Hospitals keep close tabs on radioactive items


    Radioactive waste is becoming a smaller problem for hospitals.

    While some cancer research hospitals in Michigan found themselves stuck with radioactive items when a disposal site closed in South Carolina earlier this year, West Michigan hospitals have not been affected.

    “It never has been a problem for us. The stuff we have is fully decayed by the time we get done with it,” said Spectrum Health spokesman Bruce Rossman. Any waste is collected by the company that provides the isotopes, GE Healthcare.

    Medical use of radioactive materials falls under the purview of the federal Nuclear Regulatory Commission, which inspects hospitals without warning and levies fines against hospitals when they don’t follow the rules.

    For example, the NRC earlier this year levied a $3,250 fine against Dickinson County Memorial Hospital in Iron Mountain for failing to properly secure storage of a medical device that contained radioactive material. The agency first discovered the violation in August 2007 and levied the fine when the problem recurred in a January inspection. The hospital has since made changes in the security of radioactive materials, the NRC said.

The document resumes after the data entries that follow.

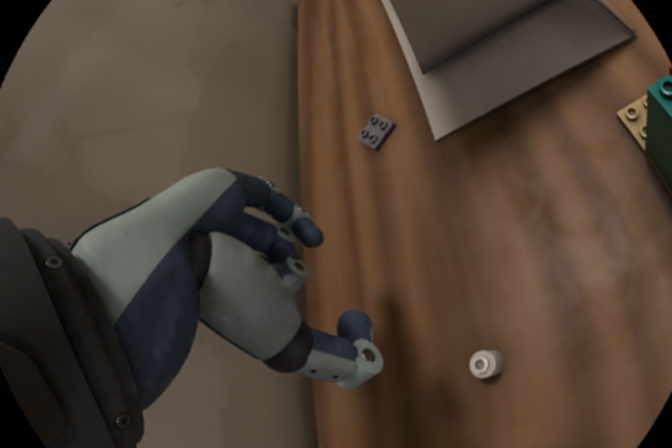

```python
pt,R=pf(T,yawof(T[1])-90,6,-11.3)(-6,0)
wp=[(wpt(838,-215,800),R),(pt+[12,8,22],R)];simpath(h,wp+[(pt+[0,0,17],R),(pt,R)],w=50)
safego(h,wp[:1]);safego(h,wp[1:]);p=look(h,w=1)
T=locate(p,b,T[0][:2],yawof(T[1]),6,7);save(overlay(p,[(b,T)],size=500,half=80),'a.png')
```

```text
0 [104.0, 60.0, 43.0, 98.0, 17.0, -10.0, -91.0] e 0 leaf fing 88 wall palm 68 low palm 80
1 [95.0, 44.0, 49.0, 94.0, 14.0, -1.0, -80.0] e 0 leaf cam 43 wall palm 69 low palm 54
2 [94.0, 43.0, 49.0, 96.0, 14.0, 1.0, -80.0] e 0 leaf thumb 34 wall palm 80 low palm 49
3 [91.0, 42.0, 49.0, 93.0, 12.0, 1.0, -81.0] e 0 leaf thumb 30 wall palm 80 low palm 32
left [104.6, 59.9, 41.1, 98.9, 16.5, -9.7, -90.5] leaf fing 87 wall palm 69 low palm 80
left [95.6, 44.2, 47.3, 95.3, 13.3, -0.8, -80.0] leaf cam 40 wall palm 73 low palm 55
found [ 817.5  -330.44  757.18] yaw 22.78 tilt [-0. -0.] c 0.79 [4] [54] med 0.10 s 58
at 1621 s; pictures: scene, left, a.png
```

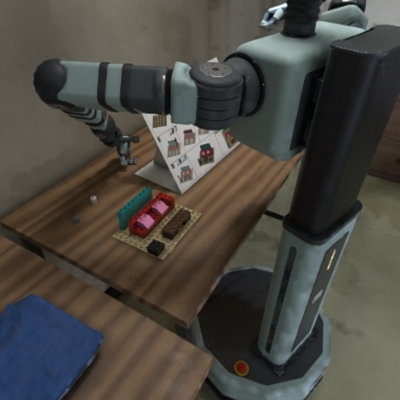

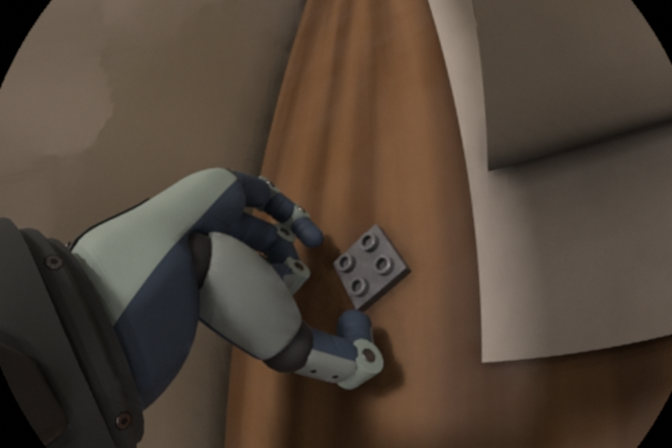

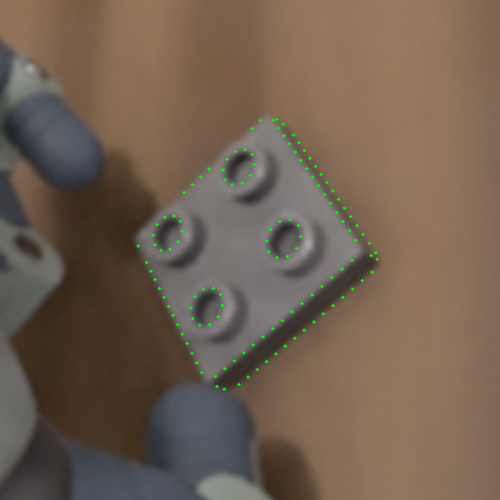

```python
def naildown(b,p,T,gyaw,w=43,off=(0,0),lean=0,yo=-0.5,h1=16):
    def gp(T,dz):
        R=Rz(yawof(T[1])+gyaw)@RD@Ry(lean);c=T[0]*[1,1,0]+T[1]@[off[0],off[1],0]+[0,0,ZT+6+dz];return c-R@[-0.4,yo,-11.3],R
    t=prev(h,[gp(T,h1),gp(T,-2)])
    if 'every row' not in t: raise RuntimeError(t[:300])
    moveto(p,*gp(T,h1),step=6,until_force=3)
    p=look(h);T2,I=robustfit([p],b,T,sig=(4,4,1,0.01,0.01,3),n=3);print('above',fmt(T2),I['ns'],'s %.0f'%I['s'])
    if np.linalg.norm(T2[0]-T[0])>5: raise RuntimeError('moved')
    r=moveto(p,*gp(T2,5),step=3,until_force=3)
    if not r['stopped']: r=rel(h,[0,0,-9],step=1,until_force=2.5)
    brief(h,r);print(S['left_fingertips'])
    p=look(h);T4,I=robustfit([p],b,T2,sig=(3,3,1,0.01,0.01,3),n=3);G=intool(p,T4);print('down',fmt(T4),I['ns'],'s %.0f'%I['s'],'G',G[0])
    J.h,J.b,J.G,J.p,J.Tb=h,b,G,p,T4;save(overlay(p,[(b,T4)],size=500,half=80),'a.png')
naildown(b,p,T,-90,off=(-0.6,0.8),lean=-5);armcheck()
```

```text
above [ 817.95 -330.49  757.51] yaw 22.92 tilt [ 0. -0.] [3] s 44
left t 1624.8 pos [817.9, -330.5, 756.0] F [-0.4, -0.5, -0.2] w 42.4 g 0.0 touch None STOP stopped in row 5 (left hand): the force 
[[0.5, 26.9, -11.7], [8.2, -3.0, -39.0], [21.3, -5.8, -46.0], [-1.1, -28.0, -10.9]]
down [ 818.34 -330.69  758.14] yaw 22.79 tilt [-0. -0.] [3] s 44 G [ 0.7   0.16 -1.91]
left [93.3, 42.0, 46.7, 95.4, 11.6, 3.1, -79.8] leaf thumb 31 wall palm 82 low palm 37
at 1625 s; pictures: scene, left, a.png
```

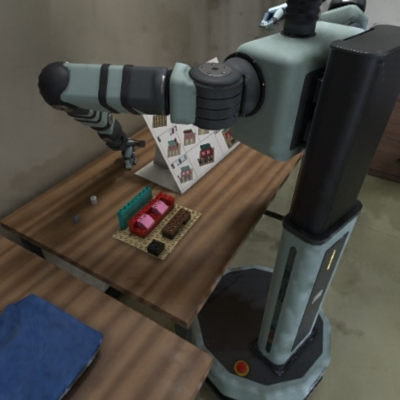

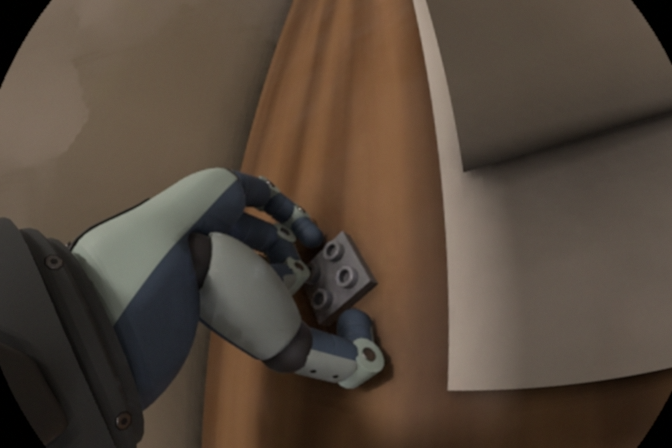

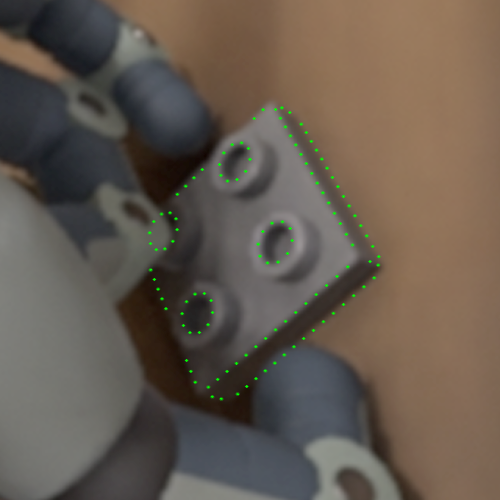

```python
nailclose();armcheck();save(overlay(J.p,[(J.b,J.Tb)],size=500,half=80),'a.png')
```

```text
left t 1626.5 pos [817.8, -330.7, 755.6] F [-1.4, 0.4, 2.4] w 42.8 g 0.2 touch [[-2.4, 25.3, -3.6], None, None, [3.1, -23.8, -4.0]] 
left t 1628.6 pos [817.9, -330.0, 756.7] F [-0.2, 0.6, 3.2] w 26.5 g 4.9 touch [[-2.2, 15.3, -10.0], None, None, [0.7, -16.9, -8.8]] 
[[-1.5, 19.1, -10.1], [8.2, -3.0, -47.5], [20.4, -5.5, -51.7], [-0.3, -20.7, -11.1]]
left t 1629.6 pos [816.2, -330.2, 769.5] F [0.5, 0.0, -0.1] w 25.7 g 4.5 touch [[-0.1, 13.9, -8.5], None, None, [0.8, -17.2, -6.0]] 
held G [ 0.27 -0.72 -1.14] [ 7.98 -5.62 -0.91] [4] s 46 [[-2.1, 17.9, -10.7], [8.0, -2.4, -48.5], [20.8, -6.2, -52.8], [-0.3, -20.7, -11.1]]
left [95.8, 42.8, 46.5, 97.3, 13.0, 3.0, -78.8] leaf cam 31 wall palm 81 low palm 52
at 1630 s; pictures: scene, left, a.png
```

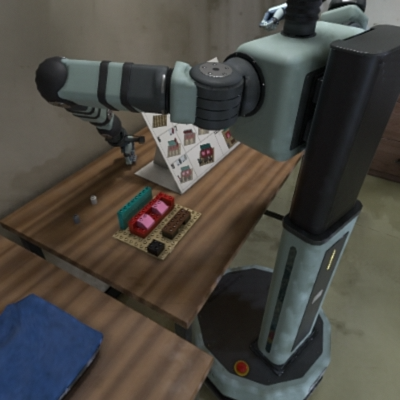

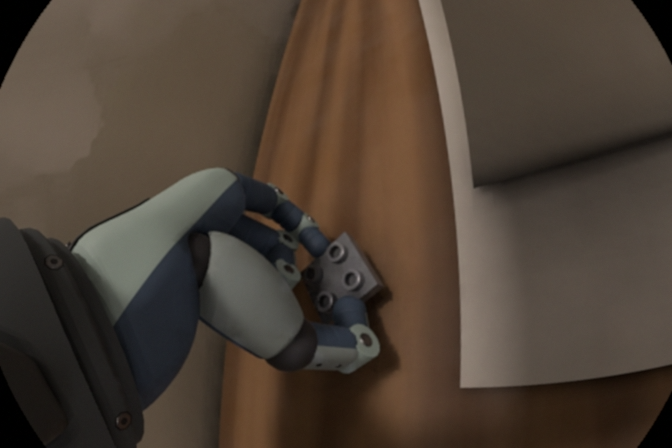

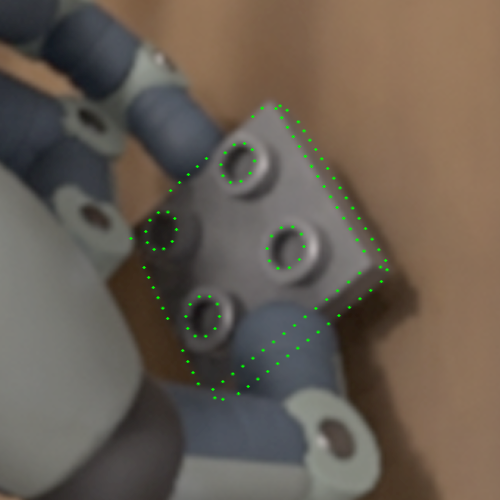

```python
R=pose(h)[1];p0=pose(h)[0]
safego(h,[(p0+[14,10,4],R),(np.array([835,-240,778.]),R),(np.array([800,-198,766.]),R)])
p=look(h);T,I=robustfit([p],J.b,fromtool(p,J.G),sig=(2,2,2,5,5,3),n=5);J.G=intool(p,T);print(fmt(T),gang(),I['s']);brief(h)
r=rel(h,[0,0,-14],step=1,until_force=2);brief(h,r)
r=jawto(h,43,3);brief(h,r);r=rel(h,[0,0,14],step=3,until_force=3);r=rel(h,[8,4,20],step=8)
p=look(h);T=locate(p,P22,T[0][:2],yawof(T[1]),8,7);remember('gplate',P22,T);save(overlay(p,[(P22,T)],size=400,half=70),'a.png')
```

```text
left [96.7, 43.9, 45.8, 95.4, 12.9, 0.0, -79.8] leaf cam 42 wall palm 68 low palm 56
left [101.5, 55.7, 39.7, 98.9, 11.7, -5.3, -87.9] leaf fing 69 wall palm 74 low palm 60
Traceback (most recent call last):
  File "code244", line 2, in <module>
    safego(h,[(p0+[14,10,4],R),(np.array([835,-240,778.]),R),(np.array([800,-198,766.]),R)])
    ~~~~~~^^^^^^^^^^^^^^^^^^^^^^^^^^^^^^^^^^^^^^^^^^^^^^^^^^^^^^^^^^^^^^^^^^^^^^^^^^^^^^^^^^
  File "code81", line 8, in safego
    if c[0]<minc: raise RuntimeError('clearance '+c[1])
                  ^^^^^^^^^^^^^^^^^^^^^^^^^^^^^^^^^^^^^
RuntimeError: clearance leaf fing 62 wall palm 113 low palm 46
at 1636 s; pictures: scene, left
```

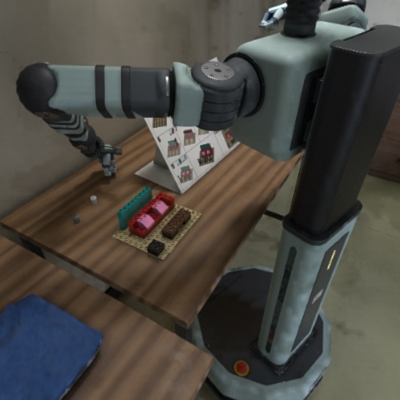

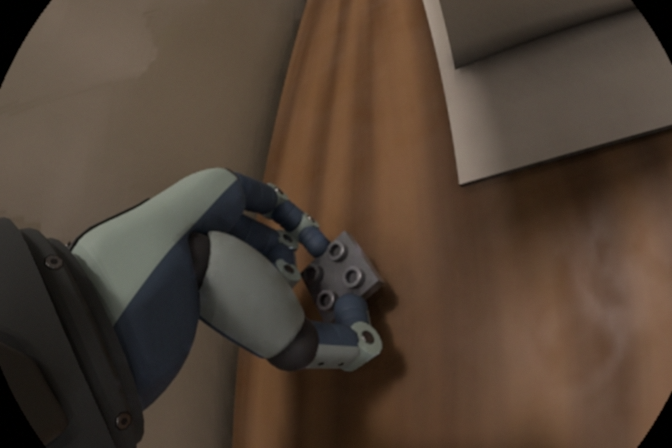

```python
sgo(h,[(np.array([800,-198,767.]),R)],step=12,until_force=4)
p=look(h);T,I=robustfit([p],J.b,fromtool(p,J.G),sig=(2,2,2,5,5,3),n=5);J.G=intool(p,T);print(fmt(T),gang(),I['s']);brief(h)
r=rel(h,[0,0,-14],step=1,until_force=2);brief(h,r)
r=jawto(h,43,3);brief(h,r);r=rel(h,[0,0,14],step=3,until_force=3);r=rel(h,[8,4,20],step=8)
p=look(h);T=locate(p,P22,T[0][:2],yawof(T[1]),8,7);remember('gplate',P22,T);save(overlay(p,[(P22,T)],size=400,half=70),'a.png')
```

    Today’s nuclear medicine and radiation therapy utilizes low-dose radioactive isotopes —

    or variations of atoms — sealed in tiny metal devices, from pellets of one-eighth inch to one-inch rods, explained Tewfik Bichay, medical physicist and radiation safety officer at Saint Mary’s Health Care’s Lacks Cancer Center.

    The isotopes are used in nuclear medicine and implanted in cancer patients, he said.

    Some isotopes are short-lived, decay quickly and can then be disposed of in the trash.

    “It’s typical for a hospital to hold onto them till they decay and, like any other substance, are thrown away in the trash,” Bichay said.

    Others are implanted permanently in patients. Some have long half-lives and are used over and over again. Still others have half-lives so long that they must be safely stored for decades once no longer useful for medicine — too active for disposal.

    “There is yet another class of isotope we use which are little bit longer-lived and much more energetic. Those are typically returned every three months to the vendor, so that circle runs very nicely,” Bichay explained.

    Some older radioactive material has a half-life — the duration that the isotope remains radioactive — of decades, Bichay said.

    “Then there are other isotopes, they are an interesting category. They are very long-lived. Cesium is one,” he said.

    With a long half-life, radioactive cesium must be stored properly for many years. Some of those radioactive items are still useful clinically after 20 years, he said, and Saint Mary’s is not currently interested in disposing of them. But some hospitals are seeking ways to remove those isotopes from their property and dispose of them properly, he said.

    “Hospitals that can’t find a way to dispose of them will have to hold them for hundreds of years,” Bichay said.

    “The isotopes we do have in-house, we intend to use periodically,” he added. “The ones that have a long half-life are placed in a safe that is locked in a room that is locked. There are only three keys available,” he said.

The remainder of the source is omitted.